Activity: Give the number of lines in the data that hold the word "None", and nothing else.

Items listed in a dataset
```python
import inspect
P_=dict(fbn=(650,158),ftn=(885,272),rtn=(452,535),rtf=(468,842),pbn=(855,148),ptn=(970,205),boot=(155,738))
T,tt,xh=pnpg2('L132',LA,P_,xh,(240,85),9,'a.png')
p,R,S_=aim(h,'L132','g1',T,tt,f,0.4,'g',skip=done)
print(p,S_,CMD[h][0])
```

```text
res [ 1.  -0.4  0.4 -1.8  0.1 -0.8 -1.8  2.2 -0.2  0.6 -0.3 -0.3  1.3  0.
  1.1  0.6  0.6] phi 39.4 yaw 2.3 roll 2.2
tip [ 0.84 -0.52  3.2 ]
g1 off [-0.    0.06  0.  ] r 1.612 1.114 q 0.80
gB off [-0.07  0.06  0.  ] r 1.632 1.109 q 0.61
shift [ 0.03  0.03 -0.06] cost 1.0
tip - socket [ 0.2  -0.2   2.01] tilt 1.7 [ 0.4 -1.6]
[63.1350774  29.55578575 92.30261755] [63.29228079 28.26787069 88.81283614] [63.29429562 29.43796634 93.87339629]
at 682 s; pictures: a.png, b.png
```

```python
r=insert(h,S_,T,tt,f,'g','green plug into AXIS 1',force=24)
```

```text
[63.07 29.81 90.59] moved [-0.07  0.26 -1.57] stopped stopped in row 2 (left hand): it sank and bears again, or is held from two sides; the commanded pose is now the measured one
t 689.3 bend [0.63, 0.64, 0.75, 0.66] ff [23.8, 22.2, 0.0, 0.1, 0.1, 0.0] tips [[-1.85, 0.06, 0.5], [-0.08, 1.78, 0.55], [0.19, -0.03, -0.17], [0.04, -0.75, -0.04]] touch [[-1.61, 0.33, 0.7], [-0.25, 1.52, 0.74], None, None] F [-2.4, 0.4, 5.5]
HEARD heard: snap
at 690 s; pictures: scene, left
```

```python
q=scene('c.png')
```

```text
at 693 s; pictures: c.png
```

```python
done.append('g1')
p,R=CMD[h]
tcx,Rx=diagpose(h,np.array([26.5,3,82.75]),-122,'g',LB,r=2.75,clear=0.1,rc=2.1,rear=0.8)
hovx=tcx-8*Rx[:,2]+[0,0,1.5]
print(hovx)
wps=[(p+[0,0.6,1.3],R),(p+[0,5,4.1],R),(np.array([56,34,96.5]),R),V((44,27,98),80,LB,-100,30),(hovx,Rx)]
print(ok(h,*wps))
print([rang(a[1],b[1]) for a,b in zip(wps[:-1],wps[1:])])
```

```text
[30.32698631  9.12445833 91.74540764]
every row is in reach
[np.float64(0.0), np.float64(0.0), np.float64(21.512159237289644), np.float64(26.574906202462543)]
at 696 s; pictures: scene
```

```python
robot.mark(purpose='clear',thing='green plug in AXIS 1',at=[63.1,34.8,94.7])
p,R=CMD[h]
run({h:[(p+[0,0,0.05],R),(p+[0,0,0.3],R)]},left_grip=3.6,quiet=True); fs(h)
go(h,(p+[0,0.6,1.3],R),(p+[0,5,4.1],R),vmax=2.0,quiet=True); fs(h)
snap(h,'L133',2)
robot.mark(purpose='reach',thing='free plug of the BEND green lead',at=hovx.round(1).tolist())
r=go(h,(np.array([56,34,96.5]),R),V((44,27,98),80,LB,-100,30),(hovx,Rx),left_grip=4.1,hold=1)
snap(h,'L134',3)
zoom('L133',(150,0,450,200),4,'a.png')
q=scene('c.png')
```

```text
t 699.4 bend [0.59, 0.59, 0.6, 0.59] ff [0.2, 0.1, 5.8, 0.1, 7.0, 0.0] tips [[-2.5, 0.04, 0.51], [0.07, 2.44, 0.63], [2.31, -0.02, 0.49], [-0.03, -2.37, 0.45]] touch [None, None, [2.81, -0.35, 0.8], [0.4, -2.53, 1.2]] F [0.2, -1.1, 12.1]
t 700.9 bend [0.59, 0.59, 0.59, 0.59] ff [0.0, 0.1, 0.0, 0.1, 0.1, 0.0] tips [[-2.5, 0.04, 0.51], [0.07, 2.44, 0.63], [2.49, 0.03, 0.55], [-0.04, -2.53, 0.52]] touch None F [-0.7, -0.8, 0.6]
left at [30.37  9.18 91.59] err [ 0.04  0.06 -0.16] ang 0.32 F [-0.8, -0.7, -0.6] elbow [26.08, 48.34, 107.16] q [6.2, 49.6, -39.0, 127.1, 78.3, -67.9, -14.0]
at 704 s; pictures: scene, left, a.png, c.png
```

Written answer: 3